単に誘拐を解決しただけでなく、自分を正しいと信じたが故の悲劇がみもの。
最後は自殺はやめたことになっているが
自殺した方が映画のストーリーとしては面白かったのでは?
ラストにかけた電話は、奥さんかなぁ。
先が見えると辛い
searchと同じく最小限の登場人物と場面展開で観客の頭の中に現場シーンを勝手に拡大させるという超高生産性作品。こっちはずいぶんアナログですが…。どっちが先かは知らないが、金は無くとも知恵と工夫でいくらでも面白い映画は作れるという気骨みたいなものは感じる。ただ……途中でオチが見えちゃうんだよね。こうなると後半は自分の予測とのつじつま合わせとなり純粋に楽しめなくなってくる。もう一捻り出来んかったものか。ラストは自分の思いと事実は必ずしも一致しないという教訓が感じられ、事件解決でメデタシメデタシで終わらないところが欧州映画らしくて良かった。
想像させる映画
ここ1,2年で似たシチュエーションの映画やドラマを見ていましたが、一味違った作品です。
緊急通報司令室の中でしかカットがないのと、通話の先は声と周りの音だけという構成です。
序盤は、秀作を期待してたのですが、私的には残念な作品かなと感じました。
まず、中盤でだいたいおちが想像ついてしまったこと。
そのため、主人公が、ちょっと無能に感じてしまったのが、最大の原因です。
主人公自身が、司令室が腰掛けなのでしかたないかもしれませんが。
いい点は、見せ方だと思います。
通報司令室の中以外は、声と周囲の音だけなので見る人に想像させるという斬新な見せ方です。小説に近いものを感じました。

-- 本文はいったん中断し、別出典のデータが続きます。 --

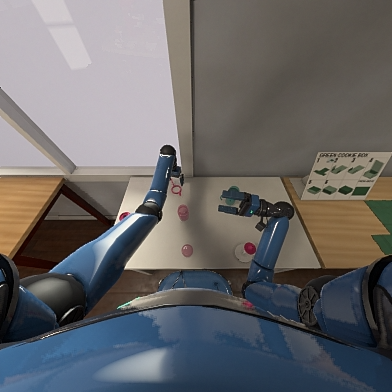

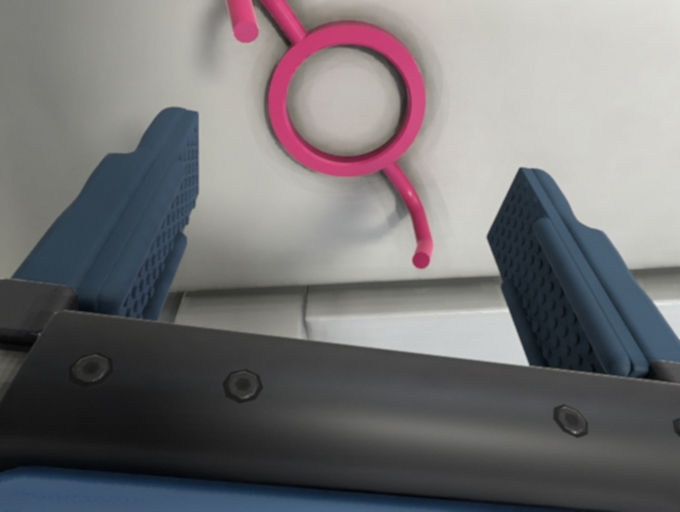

最後の主人公の行動についても、人により解釈がかなり異なるのではないでしょうか。
キレる電話番(声が良い)
飛ばされて電話番させられてるからか、あんなに物を壊す警官いる?って感じでした。が、時間が経過するにつれ、仲間との連携とか重要と成長(笑)。最後は自分の裁判?へ向かう。スッキリとした気持ちで。がんばれー!
上映した当時に観ていたのにレビュー書くの忘れてました。
新感覚
問題を犯し、内勤で電話受付をすることになった刑事という設定のもと、話が始まる。
皆、序盤で違和感を感じるはずだ。主演の刑事が一向に部屋から出ようとしない。移動しても隣の部屋や廊下だ。なんなら最後までそのまま終わってしまう。
全ては受話器を通して起こる音と声が頼りの事件だ。
オーディオブックなどで聴く推理ものの小説ともまた違い、見ている、いや聴いている本人の想像力が頼りの映画なのは間違いない。